Con el objetivo de encontrar determinantes genéticos que puedan predisponer a la forma grave de COVID-19, se ha creado un proyecto liderado por el Dr. Ángel Carracedo, investigador del CIBERER (Centro de Investigación Biomédica en Red, Enfermedades Raras) y director de la Fundación Pública Galega de Medicina Xenómica y del grupo de Medicina Xenómica de la Universidad de Santiago de Compostela, y el Dr. Pablo Lapunzina, investigador del Instituto de Genética Médica y Molecular (INGEMM) del Hospital La Paz de Madrid y director científico del CIBERER. Para ello, se realizará un estudio de asociación de genoma completo de 8.000 pacientes con infección por SARS-CoV-2 y secuenciación de genoma completo de 300 de ellos (28).
CONCLUSIONES
A pesar de que la información que disponemos acerca de los mecanismos que subyacen a la susceptibilidad genética a COVID-19 es limitada, a medida que se conoce más información, se está demostrando que el componente genético juega un papel fundamental en la respuesta a la infección por SARS-CoV-2. Las investigaciones llevadas a cabo hasta la fecha apuntan a que la variabilidad genética podría explicar por qué algunas personas son asintomáticas, mientras que otras presentan manifestaciones clínicas graves, llegando a ser una infección letal.

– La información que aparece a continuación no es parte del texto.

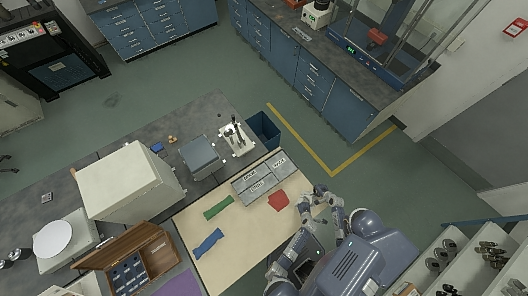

Por una parte, variantes en los receptores que utiliza el virus para entrar en la célula (ACE2 y TMPRSS2) podrían condicionar el riesgo de que un individuo se infecte. Mientras que variantes en genes asociados a la respuesta del sistema inmunitario a la infección o al sistema de grupos sanguíneos ABO influirían sobre la gravedad de las manifestaciones clínica.
La comunidad científica internacional está destinando numerosos esfuerzos a identificar los factores genéticos implicados en la infección por SARS-CoV-2, ya que se prevé que serán de gran utilidad para combatir la pandemia. Este hallazgo podría contribuir a identificar a personas en riesgo de sufrir una infección grave y permitiría diseñar nuevas estrategias preventivas y/o terapéuticas de forma personalizada en función de la variante genética del paciente, siendo un ejemplo de medicina de precisión.